KPPU Points for Anti-Monopoly Bill
Impact Scale
High
Affected Sectors
General Corporate
The Chairman of the Business Competition Supervisory Commission (“KPPU”), M. Fanshurullah Asa or Ifan, emphasized the need for special regulations on fines for large businesses that abuse Micro-, Small-, and Medium-Scale Enterprises (“UMKM”) through partnership programs.
“We want the fines for business actors involved in such partnerships to be higher, so that there is a deterrent effect,” Ifan told Hukumonline.
This input is set out in the draft amendment to Law No. 5 of 1999 on Prohibition of Monopolistic Practices and Unfair Business Competition (“Law 5/1999”) which is emphasized in a specific article. According to Ifan, the current maximum fines need to be increased for large and medium-scale businesses, as they are not yet significant enough to protect UMKM.
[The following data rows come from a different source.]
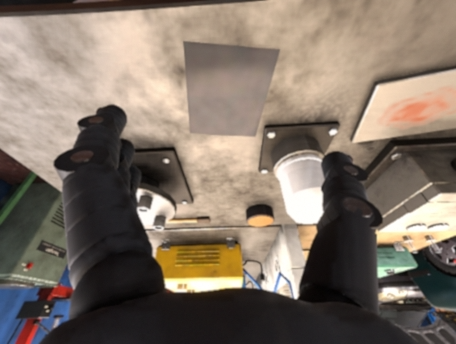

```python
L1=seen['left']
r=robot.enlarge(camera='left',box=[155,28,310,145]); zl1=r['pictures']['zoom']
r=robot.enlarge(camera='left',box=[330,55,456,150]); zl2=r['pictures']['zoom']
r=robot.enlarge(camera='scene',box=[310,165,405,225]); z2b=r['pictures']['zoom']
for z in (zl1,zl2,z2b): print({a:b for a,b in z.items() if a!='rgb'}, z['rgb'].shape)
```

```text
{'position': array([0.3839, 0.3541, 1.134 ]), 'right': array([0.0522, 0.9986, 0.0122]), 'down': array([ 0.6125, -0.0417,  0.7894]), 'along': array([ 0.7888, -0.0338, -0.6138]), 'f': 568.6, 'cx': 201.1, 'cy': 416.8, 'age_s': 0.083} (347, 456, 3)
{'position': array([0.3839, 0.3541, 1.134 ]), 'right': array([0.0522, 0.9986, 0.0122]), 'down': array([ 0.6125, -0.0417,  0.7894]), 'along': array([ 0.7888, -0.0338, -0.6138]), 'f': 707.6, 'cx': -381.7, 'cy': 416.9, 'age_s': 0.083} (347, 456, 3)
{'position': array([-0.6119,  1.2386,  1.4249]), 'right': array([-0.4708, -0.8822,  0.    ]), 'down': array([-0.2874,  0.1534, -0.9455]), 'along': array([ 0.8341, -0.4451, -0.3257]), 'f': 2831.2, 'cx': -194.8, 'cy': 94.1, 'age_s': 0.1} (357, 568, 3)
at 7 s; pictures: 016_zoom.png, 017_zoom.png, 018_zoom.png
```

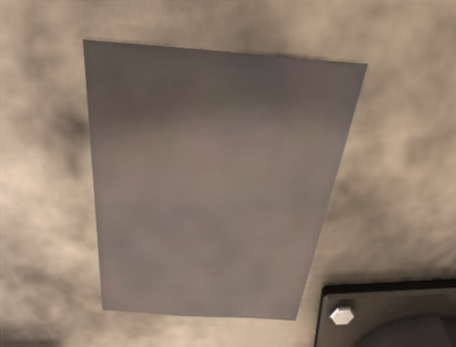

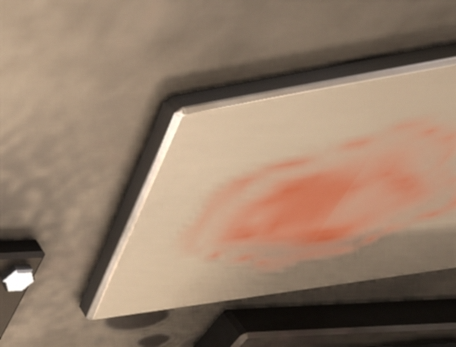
Although this provision is already included in the draft amendment to Law 5/1999, Ifan added that it is also necessary to revise Law No. 20 of 2008 on UMKM, as amended by Regulation of the Government in Lieu of Law No. 2 of 2022 (“Regulation on Job Creation”) on Job Creation (collectively referred to as “Law 20/2008”). The revision is intended to provide the KPPU with a strong legal basis to protect UMKM from abusive practices by large-scale businesses.
“This includes strengthening the KPPU's ability to impose more significant fines,” he said.